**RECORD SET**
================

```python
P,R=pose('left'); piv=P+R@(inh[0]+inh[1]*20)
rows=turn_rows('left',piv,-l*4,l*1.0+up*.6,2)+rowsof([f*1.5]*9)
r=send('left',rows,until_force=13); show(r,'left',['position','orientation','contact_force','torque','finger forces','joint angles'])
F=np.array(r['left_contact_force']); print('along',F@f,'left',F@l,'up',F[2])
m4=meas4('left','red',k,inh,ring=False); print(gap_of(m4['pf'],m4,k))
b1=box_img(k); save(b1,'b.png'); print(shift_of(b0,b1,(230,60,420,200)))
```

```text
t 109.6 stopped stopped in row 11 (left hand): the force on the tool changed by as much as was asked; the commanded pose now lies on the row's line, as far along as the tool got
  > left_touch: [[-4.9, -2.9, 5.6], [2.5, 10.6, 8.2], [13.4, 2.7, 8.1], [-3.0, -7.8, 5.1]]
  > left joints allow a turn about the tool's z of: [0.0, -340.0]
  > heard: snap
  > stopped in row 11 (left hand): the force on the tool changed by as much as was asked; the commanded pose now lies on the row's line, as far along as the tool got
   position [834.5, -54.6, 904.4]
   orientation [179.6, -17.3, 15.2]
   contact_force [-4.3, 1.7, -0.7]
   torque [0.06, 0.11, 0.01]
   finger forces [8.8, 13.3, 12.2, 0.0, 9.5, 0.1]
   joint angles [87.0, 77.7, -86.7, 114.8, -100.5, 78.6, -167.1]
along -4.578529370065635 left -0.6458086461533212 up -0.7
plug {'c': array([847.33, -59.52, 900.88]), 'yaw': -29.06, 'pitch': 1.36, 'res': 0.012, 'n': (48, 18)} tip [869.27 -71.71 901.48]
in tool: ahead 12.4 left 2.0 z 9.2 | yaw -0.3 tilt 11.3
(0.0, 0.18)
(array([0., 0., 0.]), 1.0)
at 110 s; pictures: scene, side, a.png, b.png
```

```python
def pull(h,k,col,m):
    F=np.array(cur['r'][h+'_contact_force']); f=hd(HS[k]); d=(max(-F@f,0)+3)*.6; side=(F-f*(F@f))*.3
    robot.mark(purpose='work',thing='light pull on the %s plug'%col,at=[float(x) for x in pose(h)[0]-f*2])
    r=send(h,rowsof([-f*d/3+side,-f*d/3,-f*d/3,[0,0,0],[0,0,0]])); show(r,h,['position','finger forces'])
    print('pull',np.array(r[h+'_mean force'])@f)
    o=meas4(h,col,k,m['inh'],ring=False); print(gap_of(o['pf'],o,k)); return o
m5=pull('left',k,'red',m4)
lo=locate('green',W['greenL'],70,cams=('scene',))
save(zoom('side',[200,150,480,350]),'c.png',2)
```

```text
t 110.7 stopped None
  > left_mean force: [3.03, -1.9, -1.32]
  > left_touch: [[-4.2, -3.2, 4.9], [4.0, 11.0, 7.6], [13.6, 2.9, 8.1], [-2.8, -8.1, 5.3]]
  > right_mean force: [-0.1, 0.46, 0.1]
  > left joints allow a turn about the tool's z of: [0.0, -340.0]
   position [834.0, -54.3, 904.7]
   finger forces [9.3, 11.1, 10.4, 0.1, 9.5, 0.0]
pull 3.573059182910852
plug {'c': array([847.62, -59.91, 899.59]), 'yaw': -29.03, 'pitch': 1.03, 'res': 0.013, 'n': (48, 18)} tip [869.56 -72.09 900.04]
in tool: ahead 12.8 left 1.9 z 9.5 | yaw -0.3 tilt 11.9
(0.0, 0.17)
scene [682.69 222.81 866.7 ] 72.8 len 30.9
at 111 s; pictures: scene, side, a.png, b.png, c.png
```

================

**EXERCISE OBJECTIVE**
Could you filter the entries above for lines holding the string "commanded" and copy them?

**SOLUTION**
t 109.6 stopped stopped in row 11 (left hand): the force on the tool changed by as much as was asked; the commanded pose now lies on the row's line, as far along as the tool got
  > stopped in row 11 (left hand): the force on the tool changed by as much as was asked; the commanded pose now lies on the row's line, as far along as the tool got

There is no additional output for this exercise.